The phylogenetic tree analysis of the Ye Mule Aries sheep INHα gene by Mega5.0 software indicated that this gene follows the expected evolutionary genetics, from aquatic to terrestrial animals, and from low to high organisms. Based on the alignment of the homologues of the INHα subunit gene between the Ye Mule Aries sheep and other animals, the phylogenetic tree clearly reflects the evolutionary genetic characteristics of the organism (Fig. 2D).

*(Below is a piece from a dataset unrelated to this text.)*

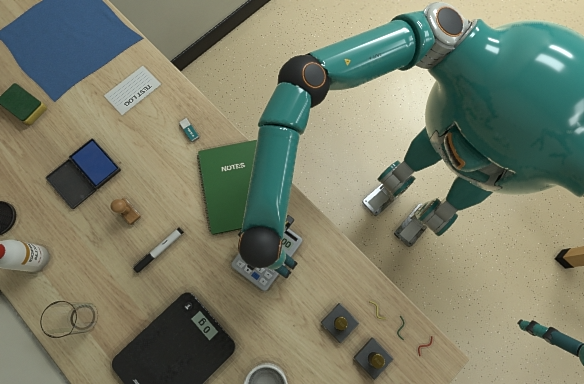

Identification of recombinant plasmids in BHK cells by RT-PCR and western blot

The transfection efficiency of the recombinant plasmid (pEGFP-INH α) in BHK cells was analyzed 48 h after transfection on the basis of green fluorescence (Figs. 3A3C). Moreover, a specific band of 1,109 bp was detected in BHK cells by RT-PCR, which was absent in non-transfected BHK cells (Fig. 1D). The expression of the recombinant plasmid pEGFP-INHα was also confirmed by detection of a specific 40 kDa band in western blot assay. Thus, the pEGFP-INHα plasmid was successfully constructed and expressed in eukaryotic cells (Fig. 3D).

Cell infection experimental analysis and verification of the target gene INHα.

Figure 3: Cell infection experimental analysis and verification of the target gene INHα.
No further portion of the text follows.